Senada dengan itu, Kepala Pusat Riset Hortikultura BRIN, Dwinita Wikan Utami, menjelaskan bahwa pengelolaan pascapanen berperan penting dalam menjaga mutu dan daya saing produk hortikultura segar. 

Kualitas produk perlu dipertahankan sejak panen hingga distribusi agar mampu memenuhi kebutuhan pasar domestik maupun ekspor.

“Kualitas produk segar harus dijaga sejak panen hingga distribusi. Teknologi pascapanen, rantai dingin, dan pemantauan logistik menjadi kunci untuk mengurangi kehilangan hasil dan meningkatkan akses pasar,” jelas Dwinita.

Ia menambahkan, kondisi geografis Indonesia yang luas dan beriklim tropis membuat produk hortikultura rentan mengalami penurunan mutu selama distribusi. 

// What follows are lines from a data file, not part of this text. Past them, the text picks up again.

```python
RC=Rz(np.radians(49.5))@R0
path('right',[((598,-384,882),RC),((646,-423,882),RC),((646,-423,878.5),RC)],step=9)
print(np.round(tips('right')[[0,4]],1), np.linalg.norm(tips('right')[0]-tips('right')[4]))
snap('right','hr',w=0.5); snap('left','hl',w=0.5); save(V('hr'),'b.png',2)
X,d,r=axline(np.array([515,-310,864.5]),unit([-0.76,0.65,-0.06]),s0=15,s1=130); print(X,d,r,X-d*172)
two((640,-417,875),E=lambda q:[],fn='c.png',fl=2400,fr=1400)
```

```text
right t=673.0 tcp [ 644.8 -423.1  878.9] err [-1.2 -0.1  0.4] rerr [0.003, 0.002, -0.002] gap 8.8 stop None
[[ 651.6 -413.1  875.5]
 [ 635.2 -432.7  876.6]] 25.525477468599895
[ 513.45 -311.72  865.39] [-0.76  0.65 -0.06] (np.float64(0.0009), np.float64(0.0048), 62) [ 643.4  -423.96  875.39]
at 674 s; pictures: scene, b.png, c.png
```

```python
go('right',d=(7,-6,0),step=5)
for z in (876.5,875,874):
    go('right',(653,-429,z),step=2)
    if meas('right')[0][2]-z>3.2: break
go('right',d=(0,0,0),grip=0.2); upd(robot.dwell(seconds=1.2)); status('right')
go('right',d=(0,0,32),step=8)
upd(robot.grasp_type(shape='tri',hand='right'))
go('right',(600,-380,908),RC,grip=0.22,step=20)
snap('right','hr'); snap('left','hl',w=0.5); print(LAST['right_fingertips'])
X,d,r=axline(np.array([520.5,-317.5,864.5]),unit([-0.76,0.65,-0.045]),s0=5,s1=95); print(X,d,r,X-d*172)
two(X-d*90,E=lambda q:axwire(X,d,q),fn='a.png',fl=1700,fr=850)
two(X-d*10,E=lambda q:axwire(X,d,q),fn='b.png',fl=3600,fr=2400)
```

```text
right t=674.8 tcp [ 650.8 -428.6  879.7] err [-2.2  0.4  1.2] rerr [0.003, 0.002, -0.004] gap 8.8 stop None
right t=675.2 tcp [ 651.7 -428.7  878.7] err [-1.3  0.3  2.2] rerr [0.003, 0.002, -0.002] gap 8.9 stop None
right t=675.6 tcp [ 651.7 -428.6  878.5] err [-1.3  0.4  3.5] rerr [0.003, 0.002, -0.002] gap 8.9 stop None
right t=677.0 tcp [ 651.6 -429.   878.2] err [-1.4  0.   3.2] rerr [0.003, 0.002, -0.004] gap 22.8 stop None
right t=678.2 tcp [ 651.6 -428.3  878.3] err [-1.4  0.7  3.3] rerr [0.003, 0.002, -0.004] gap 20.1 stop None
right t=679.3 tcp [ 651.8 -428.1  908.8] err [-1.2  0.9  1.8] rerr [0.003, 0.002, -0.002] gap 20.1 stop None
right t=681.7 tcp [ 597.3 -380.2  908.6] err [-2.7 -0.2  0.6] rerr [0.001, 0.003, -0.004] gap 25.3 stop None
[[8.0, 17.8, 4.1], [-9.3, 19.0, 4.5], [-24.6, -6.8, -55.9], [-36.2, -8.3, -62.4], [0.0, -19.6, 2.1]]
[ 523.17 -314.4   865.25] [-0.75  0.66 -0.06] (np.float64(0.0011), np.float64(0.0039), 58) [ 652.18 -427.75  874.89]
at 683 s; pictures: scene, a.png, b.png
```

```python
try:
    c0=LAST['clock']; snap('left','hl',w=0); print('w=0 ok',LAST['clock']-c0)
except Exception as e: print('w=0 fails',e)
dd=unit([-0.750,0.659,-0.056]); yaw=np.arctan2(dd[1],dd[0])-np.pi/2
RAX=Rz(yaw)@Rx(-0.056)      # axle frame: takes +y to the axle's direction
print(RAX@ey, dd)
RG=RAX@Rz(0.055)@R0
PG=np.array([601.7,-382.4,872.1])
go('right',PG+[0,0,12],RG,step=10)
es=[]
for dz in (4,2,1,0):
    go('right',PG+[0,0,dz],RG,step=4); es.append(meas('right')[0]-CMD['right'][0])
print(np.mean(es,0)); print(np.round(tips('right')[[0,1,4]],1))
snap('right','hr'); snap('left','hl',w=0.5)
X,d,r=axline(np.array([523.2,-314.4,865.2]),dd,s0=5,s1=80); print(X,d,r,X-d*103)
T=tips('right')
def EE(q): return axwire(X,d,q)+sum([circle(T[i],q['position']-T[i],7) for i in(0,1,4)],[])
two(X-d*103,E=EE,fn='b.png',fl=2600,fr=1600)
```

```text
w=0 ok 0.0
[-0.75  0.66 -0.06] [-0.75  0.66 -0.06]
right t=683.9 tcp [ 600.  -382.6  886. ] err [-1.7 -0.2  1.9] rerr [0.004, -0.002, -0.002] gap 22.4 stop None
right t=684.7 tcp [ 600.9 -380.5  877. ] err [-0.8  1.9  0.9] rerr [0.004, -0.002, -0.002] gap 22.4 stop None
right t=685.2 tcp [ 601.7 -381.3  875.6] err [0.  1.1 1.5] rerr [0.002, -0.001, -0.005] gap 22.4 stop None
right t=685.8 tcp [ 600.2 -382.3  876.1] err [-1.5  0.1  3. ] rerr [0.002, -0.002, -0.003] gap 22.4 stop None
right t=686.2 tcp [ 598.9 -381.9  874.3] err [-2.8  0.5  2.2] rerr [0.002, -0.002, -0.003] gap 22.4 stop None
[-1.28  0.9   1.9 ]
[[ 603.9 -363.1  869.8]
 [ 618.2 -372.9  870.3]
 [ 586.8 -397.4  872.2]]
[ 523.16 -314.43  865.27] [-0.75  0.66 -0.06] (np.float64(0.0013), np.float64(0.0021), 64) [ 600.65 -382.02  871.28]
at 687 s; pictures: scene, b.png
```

Karena itu, pemanfaatan teknologi digital seperti Internet of Things (IoT), kecerdasan buatan (artificial intelligence/AI), dan sistem pemantauan rantai pasok berbasis data diperlukan untuk menjaga kualitas produk secara real time sekaligus mendukung pengambilan keputusan yang lebih cepat dan tepat.

Selain aspek teknologi, penguatan rantai pasok juga memerlukan kolaborasi yang lebih erat antarpelaku usaha pertanian. 

Direktur CRESC, Delwar Akbar, menyoroti pentingnya kolaborasi horizontal antarpetani maupun antarwilayah untuk menciptakan pasokan yang lebih konsisten, memperluas akses pasar, serta membantu mengatasi tantangan biaya produksi, logistik, kualitas produk, dan keterlacakan komoditas.

Menurut Delwar, dukungan pemerintah melalui penguatan tata kelola, standardisasi produk, dan pengembangan pasar juga diperlukan untuk mewujudkan sistem rantai pasok yang lebih terintegrasi dan berdaya saing.

Sementara itu, Dosen Sekolah Bisnis dan Manajemen Institut Teknologi Bandung, Yuanita Handayati, menambahkan, ketahanan sistem pangan memerlukan penguatan operasi rantai pasok, kolaborasi multipihak, serta penerapan prinsip ekonomi sirkular guna menciptakan sistem yang lebih efisien dan berkelanjutan.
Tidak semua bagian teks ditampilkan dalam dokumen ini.